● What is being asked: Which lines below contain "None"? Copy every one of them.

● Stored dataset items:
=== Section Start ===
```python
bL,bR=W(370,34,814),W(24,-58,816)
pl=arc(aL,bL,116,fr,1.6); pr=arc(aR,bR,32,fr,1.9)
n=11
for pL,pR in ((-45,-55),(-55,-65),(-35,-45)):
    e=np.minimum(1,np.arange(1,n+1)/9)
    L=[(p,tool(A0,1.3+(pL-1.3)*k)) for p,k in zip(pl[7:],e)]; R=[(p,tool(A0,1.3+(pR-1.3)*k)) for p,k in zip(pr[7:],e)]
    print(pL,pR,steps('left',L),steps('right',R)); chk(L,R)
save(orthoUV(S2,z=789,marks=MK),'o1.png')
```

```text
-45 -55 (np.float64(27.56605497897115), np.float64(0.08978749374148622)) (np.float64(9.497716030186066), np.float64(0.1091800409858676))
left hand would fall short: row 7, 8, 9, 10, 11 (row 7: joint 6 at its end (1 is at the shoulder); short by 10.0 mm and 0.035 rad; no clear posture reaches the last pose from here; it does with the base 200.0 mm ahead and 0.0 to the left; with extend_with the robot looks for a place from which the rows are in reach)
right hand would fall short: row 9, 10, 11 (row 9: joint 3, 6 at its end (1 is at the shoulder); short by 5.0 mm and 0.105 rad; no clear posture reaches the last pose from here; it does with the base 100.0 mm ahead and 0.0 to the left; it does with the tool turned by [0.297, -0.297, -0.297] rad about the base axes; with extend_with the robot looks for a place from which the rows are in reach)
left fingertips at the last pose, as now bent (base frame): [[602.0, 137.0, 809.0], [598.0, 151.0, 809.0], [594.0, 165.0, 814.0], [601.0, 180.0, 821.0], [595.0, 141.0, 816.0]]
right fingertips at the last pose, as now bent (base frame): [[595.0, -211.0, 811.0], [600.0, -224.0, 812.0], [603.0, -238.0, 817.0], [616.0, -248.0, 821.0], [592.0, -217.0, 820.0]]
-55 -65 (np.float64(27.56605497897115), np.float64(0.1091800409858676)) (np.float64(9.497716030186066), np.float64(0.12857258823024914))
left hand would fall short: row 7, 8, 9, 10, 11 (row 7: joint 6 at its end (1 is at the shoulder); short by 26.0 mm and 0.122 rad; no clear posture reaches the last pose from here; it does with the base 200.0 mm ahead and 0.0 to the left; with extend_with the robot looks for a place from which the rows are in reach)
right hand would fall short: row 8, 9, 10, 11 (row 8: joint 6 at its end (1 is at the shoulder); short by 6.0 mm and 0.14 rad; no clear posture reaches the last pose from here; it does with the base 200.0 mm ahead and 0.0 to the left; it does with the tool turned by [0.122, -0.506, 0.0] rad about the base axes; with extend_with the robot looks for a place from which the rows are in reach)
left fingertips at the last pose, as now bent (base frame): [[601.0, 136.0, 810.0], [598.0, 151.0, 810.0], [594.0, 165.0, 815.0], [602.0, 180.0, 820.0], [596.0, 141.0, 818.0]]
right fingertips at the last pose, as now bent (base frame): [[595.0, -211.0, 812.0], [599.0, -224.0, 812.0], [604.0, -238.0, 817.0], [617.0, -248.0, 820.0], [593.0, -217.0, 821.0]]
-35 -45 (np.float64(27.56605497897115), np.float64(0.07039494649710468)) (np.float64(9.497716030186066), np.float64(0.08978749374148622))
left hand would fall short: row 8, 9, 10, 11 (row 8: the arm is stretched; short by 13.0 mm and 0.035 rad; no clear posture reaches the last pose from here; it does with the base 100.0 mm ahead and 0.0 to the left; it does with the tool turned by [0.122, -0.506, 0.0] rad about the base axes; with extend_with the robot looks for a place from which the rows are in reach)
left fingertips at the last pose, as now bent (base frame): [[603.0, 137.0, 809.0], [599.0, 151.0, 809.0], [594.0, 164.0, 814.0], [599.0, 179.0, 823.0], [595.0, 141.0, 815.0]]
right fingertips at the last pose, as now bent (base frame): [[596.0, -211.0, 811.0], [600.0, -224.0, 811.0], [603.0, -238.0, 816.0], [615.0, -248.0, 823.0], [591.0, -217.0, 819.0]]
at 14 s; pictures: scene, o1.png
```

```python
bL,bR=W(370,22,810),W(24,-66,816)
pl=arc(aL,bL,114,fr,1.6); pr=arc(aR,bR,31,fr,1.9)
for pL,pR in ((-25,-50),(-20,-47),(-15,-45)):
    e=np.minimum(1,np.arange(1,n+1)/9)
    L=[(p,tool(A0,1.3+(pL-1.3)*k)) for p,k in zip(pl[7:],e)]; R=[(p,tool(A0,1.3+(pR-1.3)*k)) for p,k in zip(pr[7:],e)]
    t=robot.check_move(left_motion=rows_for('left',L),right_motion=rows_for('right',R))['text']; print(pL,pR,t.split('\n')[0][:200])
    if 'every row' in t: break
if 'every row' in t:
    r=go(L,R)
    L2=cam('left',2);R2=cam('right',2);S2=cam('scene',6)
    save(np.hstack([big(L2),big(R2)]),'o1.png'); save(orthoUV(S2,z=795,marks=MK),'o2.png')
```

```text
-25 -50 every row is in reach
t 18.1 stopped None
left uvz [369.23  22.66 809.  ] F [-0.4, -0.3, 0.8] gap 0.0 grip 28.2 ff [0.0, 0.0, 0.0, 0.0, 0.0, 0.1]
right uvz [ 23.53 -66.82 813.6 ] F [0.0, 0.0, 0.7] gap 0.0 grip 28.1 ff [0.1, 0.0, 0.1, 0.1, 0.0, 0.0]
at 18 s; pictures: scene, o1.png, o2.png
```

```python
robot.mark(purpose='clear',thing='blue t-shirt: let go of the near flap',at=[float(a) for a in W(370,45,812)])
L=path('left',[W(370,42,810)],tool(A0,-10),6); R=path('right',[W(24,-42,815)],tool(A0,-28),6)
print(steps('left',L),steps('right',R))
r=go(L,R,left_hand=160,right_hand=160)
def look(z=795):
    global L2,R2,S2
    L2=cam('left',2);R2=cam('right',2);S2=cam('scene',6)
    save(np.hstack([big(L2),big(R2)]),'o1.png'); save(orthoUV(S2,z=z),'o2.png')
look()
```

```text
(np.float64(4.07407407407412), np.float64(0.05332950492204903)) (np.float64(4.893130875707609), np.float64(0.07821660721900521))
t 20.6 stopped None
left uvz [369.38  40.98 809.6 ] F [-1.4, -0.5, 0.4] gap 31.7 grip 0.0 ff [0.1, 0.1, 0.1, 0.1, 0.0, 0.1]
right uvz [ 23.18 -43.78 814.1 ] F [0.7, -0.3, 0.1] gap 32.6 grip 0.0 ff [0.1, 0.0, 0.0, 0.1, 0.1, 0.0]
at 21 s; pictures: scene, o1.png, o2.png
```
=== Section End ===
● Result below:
t 18.1 stopped None
t 20.6 stopped None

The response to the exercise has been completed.